Теперь эта троица часто собиралась за столом, склонившись над картой. Они горячо спорили, обсуждая грядущее путешествие. Дюнуа уже был в Риме и со знанием дела мог говорить, по какой дороге безопаснее всего ехать и где лучше гостиницы. В Риме их уже ждал получивший там приход Жорж де Амбуаз. Всего набиралось двенадцать человек: их трое, еще трое наиболее надежных камердинеров, три человека охраны и три конюха с запасными лошадьми.
От своего нового камердинера, Поля Каппоретти, Людовик в восторге не был, хотя лучшего слуги у него никогда не было. Но, находясь с ним в одной комнате, Людовик все время чувствовал его присутствие. Куда бы он ни повернул голову, его взгляд неизменно наталкивался на грустные глаза слуги.

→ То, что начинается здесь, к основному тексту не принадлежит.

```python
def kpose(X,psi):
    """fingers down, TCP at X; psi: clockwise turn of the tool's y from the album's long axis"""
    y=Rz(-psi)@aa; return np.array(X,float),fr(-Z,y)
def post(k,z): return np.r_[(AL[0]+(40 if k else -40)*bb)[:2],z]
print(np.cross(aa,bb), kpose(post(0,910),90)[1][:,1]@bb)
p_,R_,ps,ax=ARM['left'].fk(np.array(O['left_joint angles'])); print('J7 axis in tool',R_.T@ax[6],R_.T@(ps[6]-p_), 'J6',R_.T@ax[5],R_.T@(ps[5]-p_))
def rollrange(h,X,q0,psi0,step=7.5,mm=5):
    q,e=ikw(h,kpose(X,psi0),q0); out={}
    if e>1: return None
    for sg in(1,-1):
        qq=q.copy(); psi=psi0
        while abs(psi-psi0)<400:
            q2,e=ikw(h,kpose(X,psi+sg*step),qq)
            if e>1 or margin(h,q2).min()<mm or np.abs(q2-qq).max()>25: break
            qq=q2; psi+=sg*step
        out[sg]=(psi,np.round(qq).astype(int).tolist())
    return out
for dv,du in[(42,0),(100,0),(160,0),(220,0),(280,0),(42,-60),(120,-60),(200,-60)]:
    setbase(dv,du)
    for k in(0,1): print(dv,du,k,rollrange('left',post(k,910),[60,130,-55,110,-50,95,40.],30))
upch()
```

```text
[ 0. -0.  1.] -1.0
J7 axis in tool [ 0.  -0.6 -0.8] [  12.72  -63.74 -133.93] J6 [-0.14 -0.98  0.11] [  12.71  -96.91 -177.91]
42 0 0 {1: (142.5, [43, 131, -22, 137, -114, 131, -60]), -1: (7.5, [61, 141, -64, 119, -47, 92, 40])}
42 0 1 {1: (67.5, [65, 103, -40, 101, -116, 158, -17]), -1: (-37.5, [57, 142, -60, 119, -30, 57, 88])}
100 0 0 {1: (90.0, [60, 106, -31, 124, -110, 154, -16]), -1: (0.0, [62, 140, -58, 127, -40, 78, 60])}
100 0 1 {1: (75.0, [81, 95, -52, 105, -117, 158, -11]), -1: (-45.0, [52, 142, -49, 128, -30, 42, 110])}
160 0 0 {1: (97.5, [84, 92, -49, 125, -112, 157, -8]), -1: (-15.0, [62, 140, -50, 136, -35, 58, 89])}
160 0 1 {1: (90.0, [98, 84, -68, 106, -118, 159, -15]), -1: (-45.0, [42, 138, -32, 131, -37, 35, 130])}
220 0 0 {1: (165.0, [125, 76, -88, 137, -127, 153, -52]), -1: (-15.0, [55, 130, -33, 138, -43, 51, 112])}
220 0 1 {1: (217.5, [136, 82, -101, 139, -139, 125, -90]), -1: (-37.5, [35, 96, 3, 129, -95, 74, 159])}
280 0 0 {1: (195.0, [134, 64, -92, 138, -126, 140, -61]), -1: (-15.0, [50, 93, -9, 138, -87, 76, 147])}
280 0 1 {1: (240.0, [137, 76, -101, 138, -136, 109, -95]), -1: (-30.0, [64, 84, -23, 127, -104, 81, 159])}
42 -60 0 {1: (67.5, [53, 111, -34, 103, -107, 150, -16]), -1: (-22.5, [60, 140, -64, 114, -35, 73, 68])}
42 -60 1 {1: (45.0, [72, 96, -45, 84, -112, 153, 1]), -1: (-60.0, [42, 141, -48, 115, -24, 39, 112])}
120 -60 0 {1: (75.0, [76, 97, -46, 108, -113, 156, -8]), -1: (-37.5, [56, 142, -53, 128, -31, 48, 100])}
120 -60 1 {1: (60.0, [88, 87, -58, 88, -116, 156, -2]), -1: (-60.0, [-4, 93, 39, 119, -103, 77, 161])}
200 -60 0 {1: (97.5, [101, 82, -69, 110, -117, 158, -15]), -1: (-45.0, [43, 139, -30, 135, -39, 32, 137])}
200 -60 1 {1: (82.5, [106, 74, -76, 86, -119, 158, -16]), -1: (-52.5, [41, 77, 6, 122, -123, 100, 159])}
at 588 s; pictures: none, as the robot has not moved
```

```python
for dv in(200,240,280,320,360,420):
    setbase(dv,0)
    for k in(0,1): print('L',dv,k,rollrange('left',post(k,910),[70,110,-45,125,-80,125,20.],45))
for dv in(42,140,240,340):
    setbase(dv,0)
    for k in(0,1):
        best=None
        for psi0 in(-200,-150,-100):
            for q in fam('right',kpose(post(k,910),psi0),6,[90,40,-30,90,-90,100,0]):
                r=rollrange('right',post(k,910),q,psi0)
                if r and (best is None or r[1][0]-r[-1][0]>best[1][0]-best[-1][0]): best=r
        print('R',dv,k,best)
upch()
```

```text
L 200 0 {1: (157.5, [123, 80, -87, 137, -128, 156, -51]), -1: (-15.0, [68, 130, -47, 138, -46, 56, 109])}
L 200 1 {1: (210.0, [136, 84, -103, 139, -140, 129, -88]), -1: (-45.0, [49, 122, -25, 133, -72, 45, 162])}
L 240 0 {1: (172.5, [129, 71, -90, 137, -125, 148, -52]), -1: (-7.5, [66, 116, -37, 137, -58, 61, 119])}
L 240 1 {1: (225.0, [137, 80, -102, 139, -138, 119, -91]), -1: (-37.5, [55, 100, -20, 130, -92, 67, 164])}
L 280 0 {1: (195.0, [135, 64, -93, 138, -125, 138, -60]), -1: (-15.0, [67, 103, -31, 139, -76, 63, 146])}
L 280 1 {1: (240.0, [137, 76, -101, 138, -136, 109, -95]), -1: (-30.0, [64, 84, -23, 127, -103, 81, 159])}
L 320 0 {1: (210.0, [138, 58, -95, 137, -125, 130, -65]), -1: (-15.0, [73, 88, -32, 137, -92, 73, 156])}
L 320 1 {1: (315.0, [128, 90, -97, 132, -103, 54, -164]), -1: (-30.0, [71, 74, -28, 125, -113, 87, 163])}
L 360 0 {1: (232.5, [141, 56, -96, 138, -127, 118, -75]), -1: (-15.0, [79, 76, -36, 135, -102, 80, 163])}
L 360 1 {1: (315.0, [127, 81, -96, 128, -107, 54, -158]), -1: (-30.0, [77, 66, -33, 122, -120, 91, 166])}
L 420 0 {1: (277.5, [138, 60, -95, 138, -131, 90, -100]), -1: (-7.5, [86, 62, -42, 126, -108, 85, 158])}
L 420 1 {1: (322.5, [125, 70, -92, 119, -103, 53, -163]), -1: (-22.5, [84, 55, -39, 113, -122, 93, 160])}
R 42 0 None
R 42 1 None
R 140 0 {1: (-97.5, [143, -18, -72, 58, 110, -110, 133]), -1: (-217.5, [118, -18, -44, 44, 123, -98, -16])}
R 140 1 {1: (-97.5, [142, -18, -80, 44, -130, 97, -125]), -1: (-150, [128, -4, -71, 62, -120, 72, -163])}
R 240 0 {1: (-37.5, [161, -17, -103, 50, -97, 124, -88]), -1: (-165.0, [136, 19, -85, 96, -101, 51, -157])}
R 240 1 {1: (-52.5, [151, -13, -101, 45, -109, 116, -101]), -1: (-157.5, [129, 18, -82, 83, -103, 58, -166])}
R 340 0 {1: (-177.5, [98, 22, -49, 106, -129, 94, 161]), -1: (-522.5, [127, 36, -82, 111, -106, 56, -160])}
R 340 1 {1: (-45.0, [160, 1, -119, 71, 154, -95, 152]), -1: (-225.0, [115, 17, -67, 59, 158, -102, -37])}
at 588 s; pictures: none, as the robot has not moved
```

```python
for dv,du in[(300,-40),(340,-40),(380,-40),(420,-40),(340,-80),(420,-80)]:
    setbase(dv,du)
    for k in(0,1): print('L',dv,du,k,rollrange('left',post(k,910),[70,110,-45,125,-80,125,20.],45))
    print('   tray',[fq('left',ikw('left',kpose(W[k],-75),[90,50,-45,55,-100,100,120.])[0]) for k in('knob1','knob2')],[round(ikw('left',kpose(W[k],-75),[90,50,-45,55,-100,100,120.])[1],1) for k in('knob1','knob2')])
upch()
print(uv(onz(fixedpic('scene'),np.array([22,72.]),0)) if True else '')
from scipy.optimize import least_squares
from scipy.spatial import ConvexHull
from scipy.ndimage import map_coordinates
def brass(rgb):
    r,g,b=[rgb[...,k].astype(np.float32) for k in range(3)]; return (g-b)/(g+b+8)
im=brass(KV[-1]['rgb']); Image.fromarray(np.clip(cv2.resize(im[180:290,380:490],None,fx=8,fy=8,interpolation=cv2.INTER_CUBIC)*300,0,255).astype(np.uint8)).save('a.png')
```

И, самое главное, этот человек много говорил, даже слишком. Главной темой его разговоров были женщины. О чем бы ни шла речь, касалось ли это костюма, который наденет Людовик, или его прически, не важно — все в конце концов сводилось к женщинам. И не то чтобы женщины Людовика совсем не интересовали, этого сказать было нельзя. Как раз наоборот. И поговорить о них он был не прочь, например, с Дюнуа, Эженом и даже с Жоржем, хотя священник Жорж не мог похвастаться обилием опыта. Но то, как говорил об этом Поль, почему-то было Людовику неприятно. Это даже было трудно объяснить, ведь Поль никогда не использовал грубых выражений и не вдавался в интимные подробности, но его тихий, вкрадчивый, какой-то маслянистый голос всегда создавал невероятно вязкую чувственную атмосферу. Рассказ его развивался в соответствии с правилами классической драматургии — вначале завязка, затем развитие сюжета и наконец в кульминационный момент он всегда делал паузу, давая время разыграться воображению Людовика.
Тот слушал его, испытывая какое-то странное беспокойство, но эти рассказы помимо воли захватывали его, видимо, потому, что он был молод, имел горячую кровь, а на дворе благоухала весна.
Поль, похоже, считал, что жизнь Людовика тоже изобилует любовными приключениями. Во всяком случае, он всегда намекал на это. Подавая Людовику камзол или расправляя складки на рукавах его костюма, он никогда не забывал вздохнуть по поводу того, как счастлива будет та дама, которая проведет эту ночь в объятиях герцога Орлеанского. Когда же Людовик смеясь говорил, что сейчас у него таких счастливых дам вроде нет, Поль улыбался, но с легким скептицизмом в глазах. Эта твердая вера слуги в его несуществующие любовные приключения одновременно раздражала и льстила Людовику, ибо всякому мужчине приятно считаться опытным на любовном поприще.
Хотя Людовик и был женат, но хранить верность супруге вовсе не намеревался, даже если бы это действительно была его жена. Изменить Жанне (если представится такая возможность) — что же здесь плохого. А возможности у герцога были, и немалые. С ним флиртовали красивые дамы из свиты королевы, открыто намекая на более интимное продолжение флирта. Дома тоже в окружении его матери было немало привлекательных молодых женщин, их взгляды, когда они смотрели на Людовика, говорили о многом. Но, как бы соблазнительны они ни были, связываться с какой-либо из придворных дам Людовик опасался. Это было слишком близко к Анне, она могла узнать. Людовик не хотел, чтобы она страдала. Кроме того, подобная связь могла осложнить его развод. Не лучше ли удовлетворять свои потребности с миловидными девушками в гостиницах, они готовы ко всем услугам, или с сочными городскими дамами. Их можно щедро одарить и быстро забыть. Никаких сложностей.